Monday, March 7, 2011

There's Nothing un-American About Calling President Obama a Kenyan

So I've been thinking. You know all this Obama hate? Yeah, all this Kenya talk that's really not "hate" or "racist", but instead an expression of defiance and discontent over his policies? Yeah, I finally figured this stuff out. Sure, it's some Ole racist-ass-racist bullshit; but, it's deeper than the traditional "we hate niggers," type of racism.

I totally missed it when Newt Gingrich brought it up some time ago. But last week when Mike Huckabee was talking out the side of his ass, about Obama's different view of the British and such, from his Arkansas trailer park? Like America didnt get its start from kicking British ass in a most expedient anti-colonial manner? I figured it out: these white folks are more pissed about Barack's daddy than they are Barack Obama himself!
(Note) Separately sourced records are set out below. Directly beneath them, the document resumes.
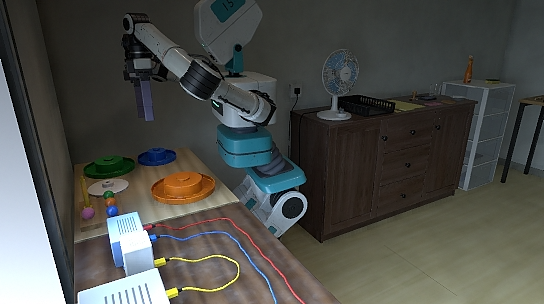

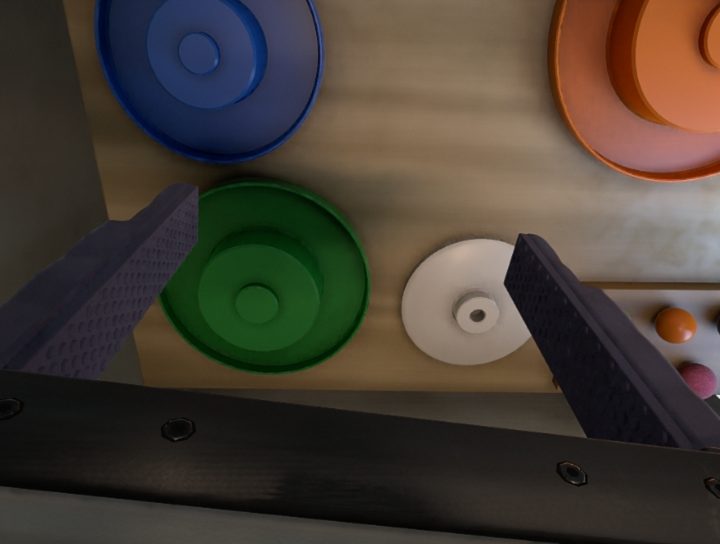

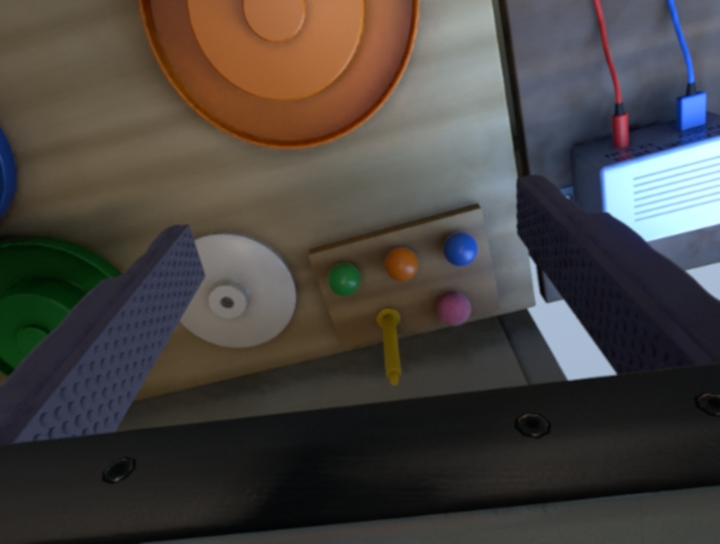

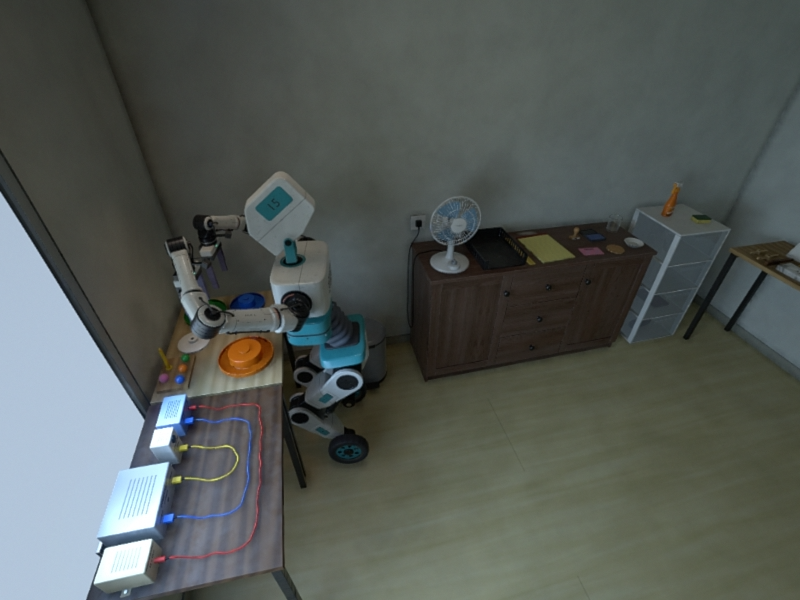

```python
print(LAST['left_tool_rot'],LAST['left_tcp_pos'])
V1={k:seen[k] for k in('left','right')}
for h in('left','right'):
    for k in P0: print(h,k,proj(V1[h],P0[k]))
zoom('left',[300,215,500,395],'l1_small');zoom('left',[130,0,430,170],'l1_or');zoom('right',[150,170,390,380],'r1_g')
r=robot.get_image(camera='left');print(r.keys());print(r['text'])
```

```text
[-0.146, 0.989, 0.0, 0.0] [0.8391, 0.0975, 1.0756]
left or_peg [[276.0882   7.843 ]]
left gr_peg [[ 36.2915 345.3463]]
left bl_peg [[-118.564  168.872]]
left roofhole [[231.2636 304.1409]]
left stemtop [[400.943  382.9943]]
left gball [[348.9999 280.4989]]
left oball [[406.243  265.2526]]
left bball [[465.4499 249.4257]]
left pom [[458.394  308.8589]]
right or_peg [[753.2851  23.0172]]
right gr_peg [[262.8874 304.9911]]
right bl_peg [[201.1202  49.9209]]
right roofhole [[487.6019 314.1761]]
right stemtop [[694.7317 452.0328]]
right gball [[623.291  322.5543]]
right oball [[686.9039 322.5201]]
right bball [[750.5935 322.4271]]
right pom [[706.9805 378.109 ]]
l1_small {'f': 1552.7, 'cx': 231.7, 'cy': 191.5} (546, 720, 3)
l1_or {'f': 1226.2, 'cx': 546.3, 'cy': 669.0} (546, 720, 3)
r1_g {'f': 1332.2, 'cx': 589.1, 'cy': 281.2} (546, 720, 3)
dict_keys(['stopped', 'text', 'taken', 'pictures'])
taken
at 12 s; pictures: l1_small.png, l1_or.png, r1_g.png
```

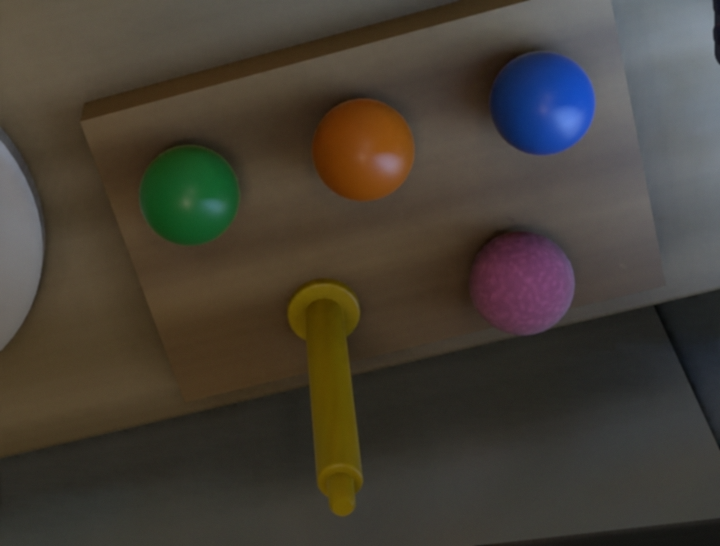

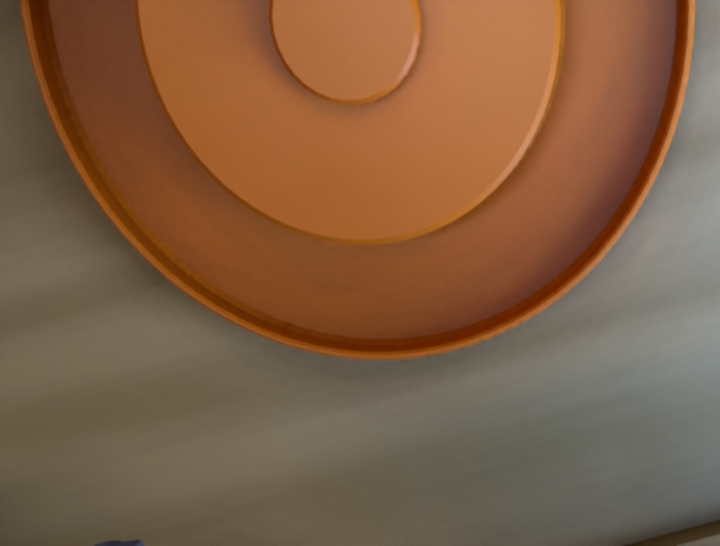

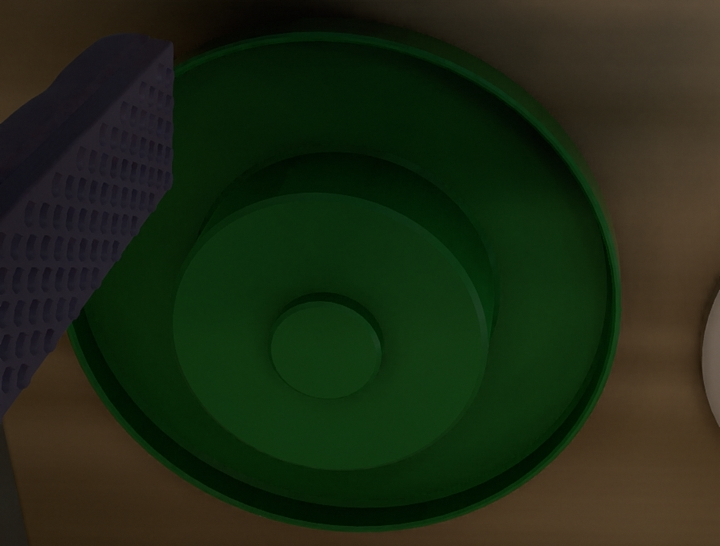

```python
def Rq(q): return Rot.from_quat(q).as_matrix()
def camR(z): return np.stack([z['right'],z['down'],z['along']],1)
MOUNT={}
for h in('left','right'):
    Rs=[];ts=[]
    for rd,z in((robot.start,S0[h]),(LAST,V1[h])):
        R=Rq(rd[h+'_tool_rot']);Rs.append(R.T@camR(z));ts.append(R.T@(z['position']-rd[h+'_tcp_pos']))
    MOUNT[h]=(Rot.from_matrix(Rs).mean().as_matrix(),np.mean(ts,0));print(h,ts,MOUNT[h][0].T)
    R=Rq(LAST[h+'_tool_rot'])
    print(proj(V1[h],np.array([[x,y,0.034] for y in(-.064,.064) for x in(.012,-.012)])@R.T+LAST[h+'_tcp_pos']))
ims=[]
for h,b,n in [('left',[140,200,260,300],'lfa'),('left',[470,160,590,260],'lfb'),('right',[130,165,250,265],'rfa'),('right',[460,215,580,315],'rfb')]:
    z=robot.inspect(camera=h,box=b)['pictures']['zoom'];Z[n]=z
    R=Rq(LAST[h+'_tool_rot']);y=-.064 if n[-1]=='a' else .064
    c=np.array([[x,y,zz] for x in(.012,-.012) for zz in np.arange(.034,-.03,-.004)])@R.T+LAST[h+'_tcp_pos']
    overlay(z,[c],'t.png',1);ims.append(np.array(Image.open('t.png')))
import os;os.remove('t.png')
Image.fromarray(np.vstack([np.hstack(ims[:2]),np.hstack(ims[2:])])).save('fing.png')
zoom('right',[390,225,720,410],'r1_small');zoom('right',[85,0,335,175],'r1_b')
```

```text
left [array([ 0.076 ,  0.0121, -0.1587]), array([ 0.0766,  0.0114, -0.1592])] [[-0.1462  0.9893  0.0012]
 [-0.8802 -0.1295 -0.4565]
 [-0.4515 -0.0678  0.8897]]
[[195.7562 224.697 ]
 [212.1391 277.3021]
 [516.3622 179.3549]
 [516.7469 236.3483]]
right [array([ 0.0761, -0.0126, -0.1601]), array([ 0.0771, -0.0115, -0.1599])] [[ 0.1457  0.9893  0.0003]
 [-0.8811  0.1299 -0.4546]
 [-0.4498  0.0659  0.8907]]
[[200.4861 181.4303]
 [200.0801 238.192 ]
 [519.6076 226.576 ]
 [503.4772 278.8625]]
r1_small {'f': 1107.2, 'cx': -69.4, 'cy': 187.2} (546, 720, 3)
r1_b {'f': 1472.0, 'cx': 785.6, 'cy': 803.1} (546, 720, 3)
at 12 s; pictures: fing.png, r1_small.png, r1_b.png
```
I mean why else would would they be so fixated on Kenya as they are? White folks ain't gave a damn 'bout Africa since 'We Are The World' back in the day. But naw, all of a sudden a brotha starts talking about 'Hope & Change' and err'body wanna see a birth certificate, DNA, and a Maury Povich lie detector test episode.
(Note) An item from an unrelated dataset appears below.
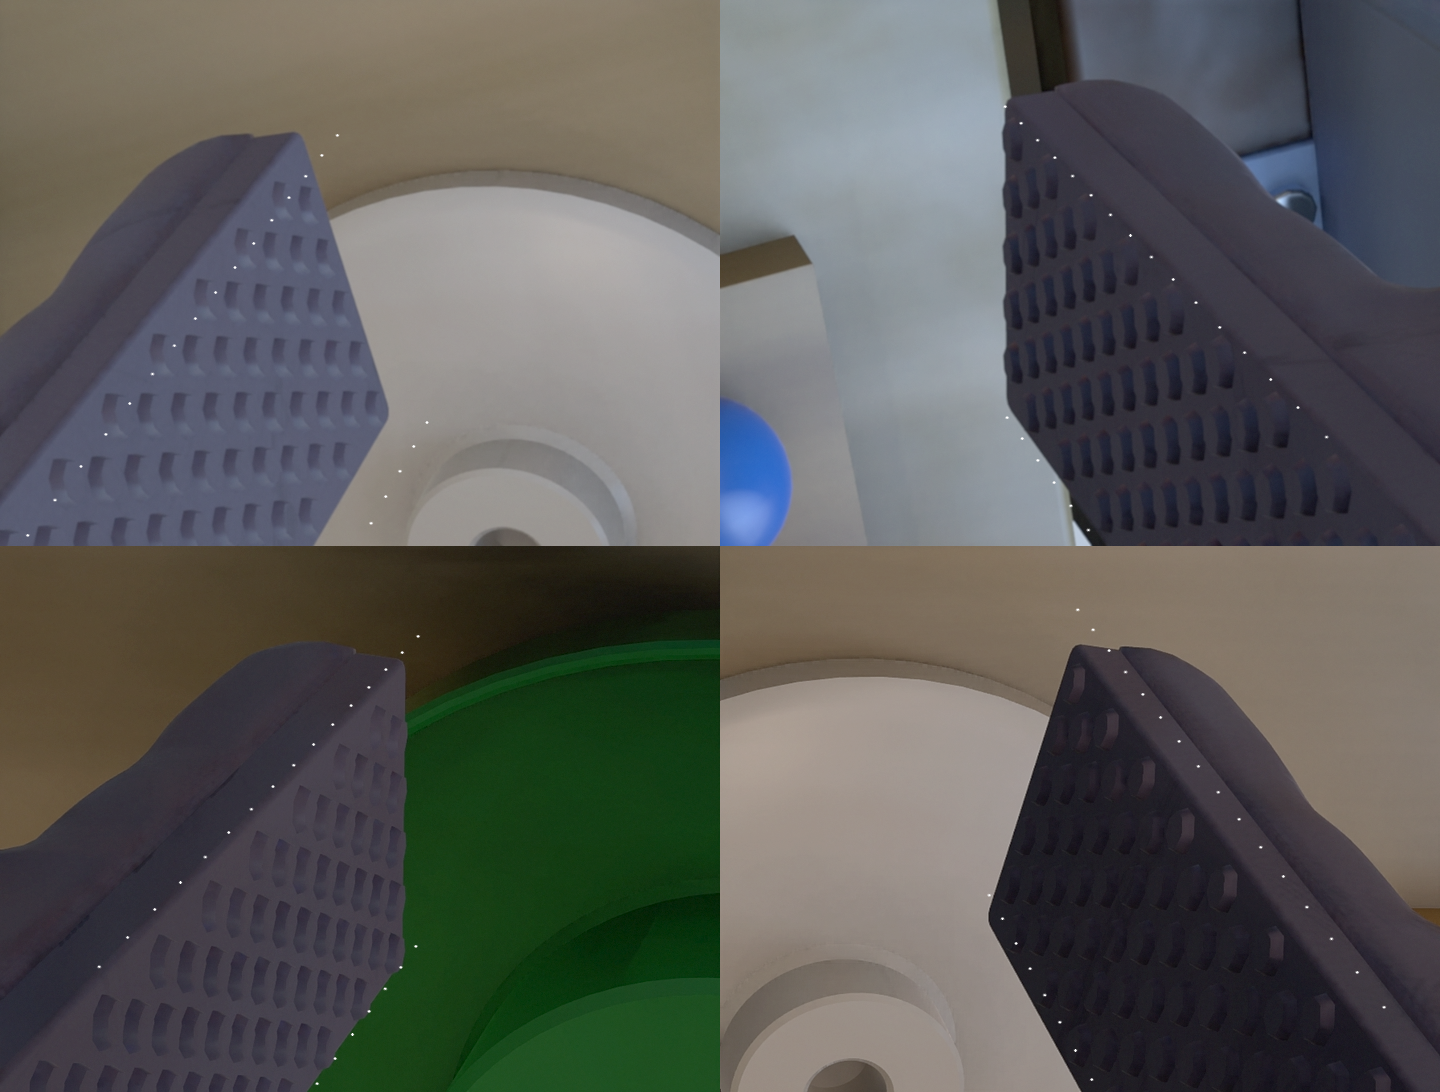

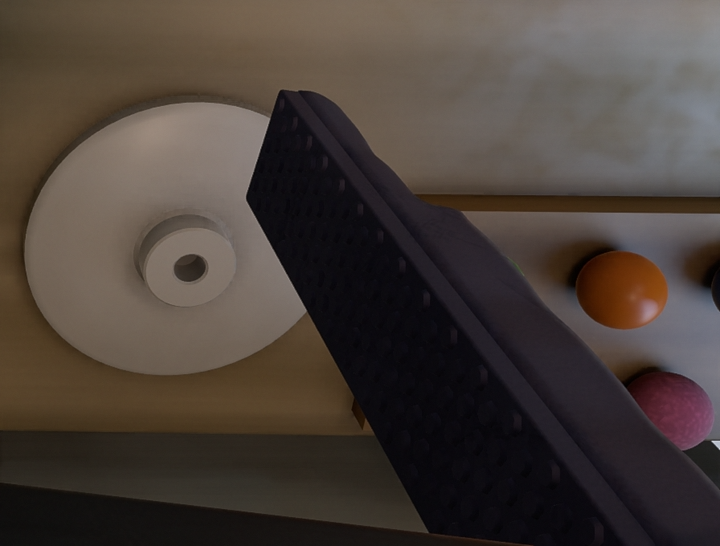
You see folks, this is about the fact that Barack's daddy, or his daddy's, daddy's, daddy, didn't volunteer to come to America and pick cotton for free. Yep, nobody white ever counted on slavery backfiring to produce America's first Black president. And now they're talking 'bout being an oppressed minority group in Amuur'cuh 'n shit, without never having to utter the word Massa to n'aan Negro.

See, forget 'Audacity Of Hope', son. Here's the deal. Barack's daddy had the Audacity Of Stroke to do the horizontal watusi with a white woman that produced a Halfrican child... in America. A child who would grow up with bigger dreams than going platinum, playing in the NBA, or reppin' his hood in the penetentiary, to become the most powerful man in the world, unlike his distant American-Negro cousins.
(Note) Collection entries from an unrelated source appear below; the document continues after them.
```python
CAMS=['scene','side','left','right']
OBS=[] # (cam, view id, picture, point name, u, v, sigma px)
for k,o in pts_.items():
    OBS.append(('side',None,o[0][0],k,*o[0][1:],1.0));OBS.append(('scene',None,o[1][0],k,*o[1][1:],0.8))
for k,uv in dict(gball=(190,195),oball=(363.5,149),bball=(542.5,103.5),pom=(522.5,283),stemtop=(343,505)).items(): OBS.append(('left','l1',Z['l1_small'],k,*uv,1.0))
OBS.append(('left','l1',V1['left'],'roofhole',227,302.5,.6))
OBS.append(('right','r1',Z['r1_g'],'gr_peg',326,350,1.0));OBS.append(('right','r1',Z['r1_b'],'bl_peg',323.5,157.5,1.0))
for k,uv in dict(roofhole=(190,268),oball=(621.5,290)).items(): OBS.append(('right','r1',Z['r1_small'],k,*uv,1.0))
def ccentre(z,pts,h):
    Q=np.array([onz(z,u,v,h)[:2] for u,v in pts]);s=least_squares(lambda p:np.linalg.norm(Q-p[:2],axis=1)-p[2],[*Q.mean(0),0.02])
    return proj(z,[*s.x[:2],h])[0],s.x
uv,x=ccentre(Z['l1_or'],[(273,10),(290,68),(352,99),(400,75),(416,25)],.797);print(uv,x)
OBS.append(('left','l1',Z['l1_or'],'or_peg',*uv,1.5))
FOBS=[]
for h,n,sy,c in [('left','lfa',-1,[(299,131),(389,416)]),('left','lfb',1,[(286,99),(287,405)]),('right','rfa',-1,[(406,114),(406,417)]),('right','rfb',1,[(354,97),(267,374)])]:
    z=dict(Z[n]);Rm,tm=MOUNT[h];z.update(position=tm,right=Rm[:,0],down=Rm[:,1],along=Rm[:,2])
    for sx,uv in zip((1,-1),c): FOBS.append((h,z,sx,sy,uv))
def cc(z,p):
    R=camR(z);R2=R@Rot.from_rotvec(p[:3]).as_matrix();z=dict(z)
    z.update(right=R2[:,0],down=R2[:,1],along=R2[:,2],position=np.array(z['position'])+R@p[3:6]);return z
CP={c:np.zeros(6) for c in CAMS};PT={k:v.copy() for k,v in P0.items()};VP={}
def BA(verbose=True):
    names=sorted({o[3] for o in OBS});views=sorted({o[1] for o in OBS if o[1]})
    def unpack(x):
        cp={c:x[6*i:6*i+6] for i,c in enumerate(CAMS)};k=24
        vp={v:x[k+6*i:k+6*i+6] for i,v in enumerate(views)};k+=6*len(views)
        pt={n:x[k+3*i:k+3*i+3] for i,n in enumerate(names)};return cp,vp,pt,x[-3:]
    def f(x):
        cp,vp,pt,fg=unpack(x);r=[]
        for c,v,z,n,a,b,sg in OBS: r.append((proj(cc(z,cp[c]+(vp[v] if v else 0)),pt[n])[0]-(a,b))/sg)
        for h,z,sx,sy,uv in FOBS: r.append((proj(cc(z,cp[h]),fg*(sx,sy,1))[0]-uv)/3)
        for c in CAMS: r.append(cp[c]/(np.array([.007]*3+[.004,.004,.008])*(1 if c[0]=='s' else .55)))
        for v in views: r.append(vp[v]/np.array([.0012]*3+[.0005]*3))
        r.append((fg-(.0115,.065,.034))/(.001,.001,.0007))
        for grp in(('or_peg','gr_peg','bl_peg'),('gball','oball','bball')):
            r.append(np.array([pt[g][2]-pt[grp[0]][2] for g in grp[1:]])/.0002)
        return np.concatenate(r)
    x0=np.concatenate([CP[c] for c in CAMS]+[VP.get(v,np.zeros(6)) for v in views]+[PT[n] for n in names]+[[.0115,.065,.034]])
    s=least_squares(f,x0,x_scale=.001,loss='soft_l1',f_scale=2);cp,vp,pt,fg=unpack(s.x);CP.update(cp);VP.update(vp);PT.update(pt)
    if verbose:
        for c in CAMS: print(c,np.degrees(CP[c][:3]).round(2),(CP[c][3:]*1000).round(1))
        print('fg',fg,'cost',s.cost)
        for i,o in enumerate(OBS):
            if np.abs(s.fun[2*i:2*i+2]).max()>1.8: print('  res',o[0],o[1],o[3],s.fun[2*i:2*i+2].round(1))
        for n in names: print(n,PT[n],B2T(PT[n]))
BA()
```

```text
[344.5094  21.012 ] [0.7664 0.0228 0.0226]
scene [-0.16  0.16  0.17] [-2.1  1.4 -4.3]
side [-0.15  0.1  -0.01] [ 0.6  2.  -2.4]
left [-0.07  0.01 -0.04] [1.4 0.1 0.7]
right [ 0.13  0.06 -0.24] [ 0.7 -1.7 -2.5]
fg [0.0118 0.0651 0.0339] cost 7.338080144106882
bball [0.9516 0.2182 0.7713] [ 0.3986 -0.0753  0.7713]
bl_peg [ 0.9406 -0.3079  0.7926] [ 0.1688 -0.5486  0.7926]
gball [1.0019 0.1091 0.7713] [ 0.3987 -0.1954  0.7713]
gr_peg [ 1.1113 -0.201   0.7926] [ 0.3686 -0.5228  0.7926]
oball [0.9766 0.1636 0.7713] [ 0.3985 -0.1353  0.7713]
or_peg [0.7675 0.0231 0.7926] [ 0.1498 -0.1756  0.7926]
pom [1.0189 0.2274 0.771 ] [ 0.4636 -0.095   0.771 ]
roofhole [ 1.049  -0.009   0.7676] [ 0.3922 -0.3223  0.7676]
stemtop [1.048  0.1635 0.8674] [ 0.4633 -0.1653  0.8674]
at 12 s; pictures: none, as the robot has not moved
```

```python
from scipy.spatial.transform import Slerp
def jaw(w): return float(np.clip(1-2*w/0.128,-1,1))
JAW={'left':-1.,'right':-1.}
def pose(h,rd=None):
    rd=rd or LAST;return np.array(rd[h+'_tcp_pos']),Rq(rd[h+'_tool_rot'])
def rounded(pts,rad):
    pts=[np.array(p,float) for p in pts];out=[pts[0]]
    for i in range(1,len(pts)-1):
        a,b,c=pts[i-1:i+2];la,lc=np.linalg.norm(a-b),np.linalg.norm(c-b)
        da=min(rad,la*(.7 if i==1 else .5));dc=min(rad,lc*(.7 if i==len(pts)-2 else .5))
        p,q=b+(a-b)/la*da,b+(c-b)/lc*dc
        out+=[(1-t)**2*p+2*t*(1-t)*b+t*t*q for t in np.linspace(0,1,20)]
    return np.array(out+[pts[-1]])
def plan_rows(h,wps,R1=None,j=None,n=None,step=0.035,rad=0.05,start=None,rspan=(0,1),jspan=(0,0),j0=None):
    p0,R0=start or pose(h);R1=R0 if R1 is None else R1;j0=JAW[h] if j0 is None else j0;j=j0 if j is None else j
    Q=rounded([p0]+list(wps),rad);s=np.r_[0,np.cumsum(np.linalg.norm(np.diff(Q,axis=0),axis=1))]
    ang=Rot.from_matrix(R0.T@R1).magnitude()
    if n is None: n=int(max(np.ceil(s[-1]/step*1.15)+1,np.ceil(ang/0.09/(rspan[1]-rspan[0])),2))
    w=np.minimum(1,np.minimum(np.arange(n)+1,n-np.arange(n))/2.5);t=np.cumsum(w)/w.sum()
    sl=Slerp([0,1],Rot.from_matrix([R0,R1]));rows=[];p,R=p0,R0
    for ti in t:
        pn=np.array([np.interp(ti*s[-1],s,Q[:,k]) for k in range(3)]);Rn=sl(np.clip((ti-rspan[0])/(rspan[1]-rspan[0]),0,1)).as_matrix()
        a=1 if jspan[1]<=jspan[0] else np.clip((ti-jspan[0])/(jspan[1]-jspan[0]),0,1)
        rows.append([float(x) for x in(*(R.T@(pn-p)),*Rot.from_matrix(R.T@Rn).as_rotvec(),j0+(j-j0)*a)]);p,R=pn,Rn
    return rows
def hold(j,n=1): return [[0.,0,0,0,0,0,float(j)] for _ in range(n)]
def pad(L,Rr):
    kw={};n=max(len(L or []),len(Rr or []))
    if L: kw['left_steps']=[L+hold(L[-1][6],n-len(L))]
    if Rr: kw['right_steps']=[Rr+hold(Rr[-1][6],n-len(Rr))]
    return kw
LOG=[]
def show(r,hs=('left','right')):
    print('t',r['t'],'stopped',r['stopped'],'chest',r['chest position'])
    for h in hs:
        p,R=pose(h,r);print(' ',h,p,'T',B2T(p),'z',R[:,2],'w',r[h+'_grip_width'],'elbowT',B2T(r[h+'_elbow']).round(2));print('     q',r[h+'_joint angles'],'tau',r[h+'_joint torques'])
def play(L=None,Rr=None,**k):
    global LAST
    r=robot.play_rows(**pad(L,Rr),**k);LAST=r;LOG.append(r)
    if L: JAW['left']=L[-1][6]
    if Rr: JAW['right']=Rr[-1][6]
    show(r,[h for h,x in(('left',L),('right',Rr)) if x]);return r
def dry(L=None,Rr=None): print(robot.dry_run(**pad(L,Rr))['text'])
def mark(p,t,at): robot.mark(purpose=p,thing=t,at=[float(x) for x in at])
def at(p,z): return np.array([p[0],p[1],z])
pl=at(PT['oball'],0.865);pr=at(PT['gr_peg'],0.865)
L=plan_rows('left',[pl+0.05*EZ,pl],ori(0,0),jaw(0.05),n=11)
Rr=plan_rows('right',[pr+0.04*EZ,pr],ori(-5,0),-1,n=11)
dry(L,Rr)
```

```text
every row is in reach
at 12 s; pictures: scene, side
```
You see, if Barack's last name was Washington - the most popular last name of African Americans - there'd be no talk of his father or Kenya. They may have dug up some stuff about him being a relative of O.J. Simpson or some other beloved Negro like Louis Farrakhan . But you'd never hear anything about Mau Mau, anti-colonialism or none of that right-wing, conservative, reactionary bullshit.

The reason why there's this talk? Or why it continues though his American citizenship has been validated inspite of what's touted? It's all because Barack's great, great, great, great, greatest granddaddy was one of the Africans who got away. Sorry white supremacy, you can't catch us all; and, we damn sure don't die, we multiply.